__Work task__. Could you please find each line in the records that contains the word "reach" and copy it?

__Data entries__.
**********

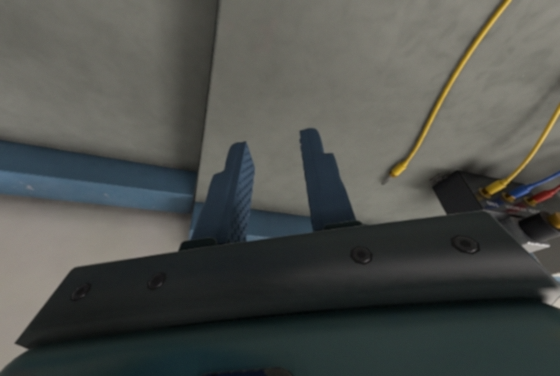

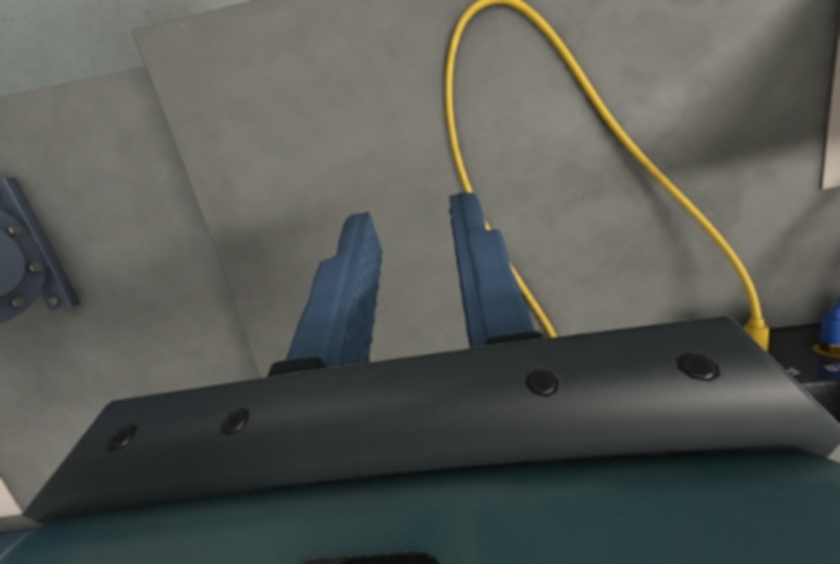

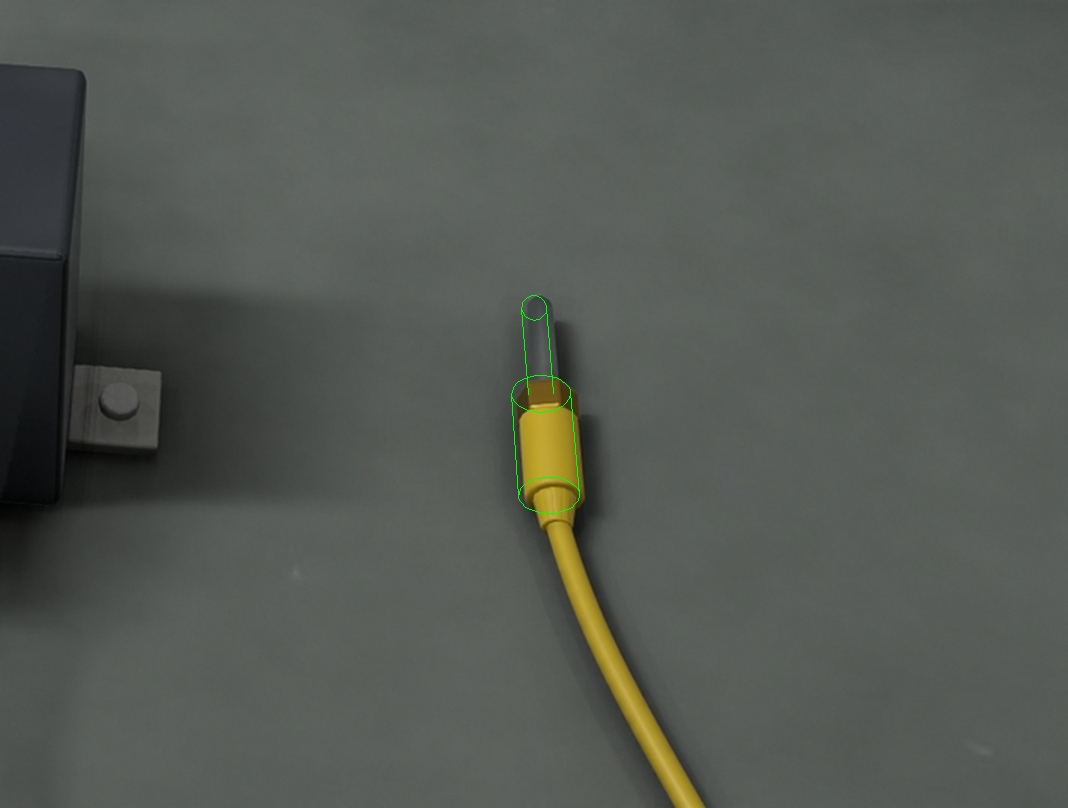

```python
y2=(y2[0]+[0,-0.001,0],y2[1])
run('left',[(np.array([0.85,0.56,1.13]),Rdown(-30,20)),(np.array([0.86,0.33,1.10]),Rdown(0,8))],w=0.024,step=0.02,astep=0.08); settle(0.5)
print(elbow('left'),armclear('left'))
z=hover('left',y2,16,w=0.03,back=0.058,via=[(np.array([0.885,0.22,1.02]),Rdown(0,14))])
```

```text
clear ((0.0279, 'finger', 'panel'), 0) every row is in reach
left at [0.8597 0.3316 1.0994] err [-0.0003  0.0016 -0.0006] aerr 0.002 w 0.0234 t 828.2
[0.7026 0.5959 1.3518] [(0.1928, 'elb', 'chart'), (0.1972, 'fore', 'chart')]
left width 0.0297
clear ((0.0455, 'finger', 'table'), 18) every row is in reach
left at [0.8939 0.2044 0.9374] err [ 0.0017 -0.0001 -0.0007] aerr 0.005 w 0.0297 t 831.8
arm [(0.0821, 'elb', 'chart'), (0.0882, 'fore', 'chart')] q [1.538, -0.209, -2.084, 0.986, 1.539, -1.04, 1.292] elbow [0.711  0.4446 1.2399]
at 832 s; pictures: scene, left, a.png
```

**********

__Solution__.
clear ((0.0279, 'finger', 'panel'), 0) every row is in reach
clear ((0.0455, 'finger', 'table'), 18) every row is in reach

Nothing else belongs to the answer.